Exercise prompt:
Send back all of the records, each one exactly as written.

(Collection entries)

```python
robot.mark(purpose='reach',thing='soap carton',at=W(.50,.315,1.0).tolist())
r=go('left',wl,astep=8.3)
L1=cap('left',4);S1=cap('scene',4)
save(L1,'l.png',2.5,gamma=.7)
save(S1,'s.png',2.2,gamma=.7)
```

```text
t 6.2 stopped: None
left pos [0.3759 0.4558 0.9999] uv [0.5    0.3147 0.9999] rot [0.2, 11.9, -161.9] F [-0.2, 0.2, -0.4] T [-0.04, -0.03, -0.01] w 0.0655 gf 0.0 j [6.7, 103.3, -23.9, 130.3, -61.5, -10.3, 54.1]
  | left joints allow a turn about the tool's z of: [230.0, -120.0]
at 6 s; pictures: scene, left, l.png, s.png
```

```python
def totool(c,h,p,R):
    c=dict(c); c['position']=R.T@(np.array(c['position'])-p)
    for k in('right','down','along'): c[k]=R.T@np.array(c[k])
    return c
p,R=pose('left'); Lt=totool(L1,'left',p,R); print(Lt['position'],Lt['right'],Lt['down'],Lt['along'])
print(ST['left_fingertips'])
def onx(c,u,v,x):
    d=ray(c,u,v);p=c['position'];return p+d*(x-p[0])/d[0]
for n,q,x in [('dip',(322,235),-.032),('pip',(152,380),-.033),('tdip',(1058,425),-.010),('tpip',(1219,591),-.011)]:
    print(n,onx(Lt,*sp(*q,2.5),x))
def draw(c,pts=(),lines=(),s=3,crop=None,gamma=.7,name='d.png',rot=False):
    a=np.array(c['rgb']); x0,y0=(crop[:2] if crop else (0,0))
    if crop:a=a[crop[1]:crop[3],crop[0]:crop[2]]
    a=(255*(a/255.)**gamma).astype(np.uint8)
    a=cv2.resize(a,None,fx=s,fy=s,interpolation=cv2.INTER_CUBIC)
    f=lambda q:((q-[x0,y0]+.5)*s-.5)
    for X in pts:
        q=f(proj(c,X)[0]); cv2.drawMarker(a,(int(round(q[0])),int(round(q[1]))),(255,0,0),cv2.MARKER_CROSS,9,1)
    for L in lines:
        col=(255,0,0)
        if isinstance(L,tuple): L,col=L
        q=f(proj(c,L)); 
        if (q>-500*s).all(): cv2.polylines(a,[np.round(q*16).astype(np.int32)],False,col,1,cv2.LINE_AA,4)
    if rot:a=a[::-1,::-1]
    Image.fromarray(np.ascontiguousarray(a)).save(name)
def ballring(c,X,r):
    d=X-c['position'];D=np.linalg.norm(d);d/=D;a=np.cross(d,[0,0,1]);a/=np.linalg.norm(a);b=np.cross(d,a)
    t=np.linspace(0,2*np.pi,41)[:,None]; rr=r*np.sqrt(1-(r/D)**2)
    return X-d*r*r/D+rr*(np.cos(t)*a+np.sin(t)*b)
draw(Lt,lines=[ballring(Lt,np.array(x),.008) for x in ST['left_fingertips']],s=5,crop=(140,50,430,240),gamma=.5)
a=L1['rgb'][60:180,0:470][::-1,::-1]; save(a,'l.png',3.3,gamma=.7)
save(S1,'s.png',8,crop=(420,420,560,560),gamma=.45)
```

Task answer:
```python
robot.mark(purpose='reach',thing='soap carton',at=W(.50,.315,1.0).tolist())
r=go('left',wl,astep=8.3)
L1=cap('left',4);S1=cap('scene',4)
save(L1,'l.png',2.5,gamma=.7)
save(S1,'s.png',2.2,gamma=.7)
```

```text
t 6.2 stopped: None
left pos [0.3759 0.4558 0.9999] uv [0.5    0.3147 0.9999] rot [0.2, 11.9, -161.9] F [-0.2, 0.2, -0.4] T [-0.04, -0.03, -0.01] w 0.0655 gf 0.0 j [6.7, 103.3, -23.9, 130.3, -61.5, -10.3, 54.1]
  | left joints allow a turn about the tool's z of: [230.0, -120.0]
at 6 s; pictures: scene, left, l.png, s.png
```

```python
def totool(c,h,p,R):
    c=dict(c); c['position']=R.T@(np.array(c['position'])-p)
    for k in('right','down','along'): c[k]=R.T@np.array(c[k])
    return c
p,R=pose('left'); Lt=totool(L1,'left',p,R); print(Lt['position'],Lt['right'],Lt['down'],Lt['along'])
print(ST['left_fingertips'])
def onx(c,u,v,x):
    d=ray(c,u,v);p=c['position'];return p+d*(x-p[0])/d[0]
for n,q,x in [('dip',(322,235),-.032),('pip',(152,380),-.033),('tdip',(1058,425),-.010),('tpip',(1219,591),-.011)]:
    print(n,onx(Lt,*sp(*q,2.5),x))
def draw(c,pts=(),lines=(),s=3,crop=None,gamma=.7,name='d.png',rot=False):
    a=np.array(c['rgb']); x0,y0=(crop[:2] if crop else (0,0))
    if crop:a=a[crop[1]:crop[3],crop[0]:crop[2]]
    a=(255*(a/255.)**gamma).astype(np.uint8)
    a=cv2.resize(a,None,fx=s,fy=s,interpolation=cv2.INTER_CUBIC)
    f=lambda q:((q-[x0,y0]+.5)*s-.5)
    for X in pts:
        q=f(proj(c,X)[0]); cv2.drawMarker(a,(int(round(q[0])),int(round(q[1]))),(255,0,0),cv2.MARKER_CROSS,9,1)
    for L in lines:
        col=(255,0,0)
        if isinstance(L,tuple): L,col=L
        q=f(proj(c,L)); 
        if (q>-500*s).all(): cv2.polylines(a,[np.round(q*16).astype(np.int32)],False,col,1,cv2.LINE_AA,4)
    if rot:a=a[::-1,::-1]
    Image.fromarray(np.ascontiguousarray(a)).save(name)
def ballring(c,X,r):
    d=X-c['position'];D=np.linalg.norm(d);d/=D;a=np.cross(d,[0,0,1]);a/=np.linalg.norm(a);b=np.cross(d,a)
    t=np.linspace(0,2*np.pi,41)[:,None]; rr=r*np.sqrt(1-(r/D)**2)
    return X-d*r*r/D+rr*(np.cos(t)*a+np.sin(t)*b)
draw(Lt,lines=[ballring(Lt,np.array(x),.008) for x in ST['left_fingertips']],s=5,crop=(140,50,430,240),gamma=.5)
a=L1['rgb'][60:180,0:470][::-1,::-1]; save(a,'l.png',3.3,gamma=.7)
save(S1,'s.png',8,crop=(420,420,560,560),gamma=.45)
```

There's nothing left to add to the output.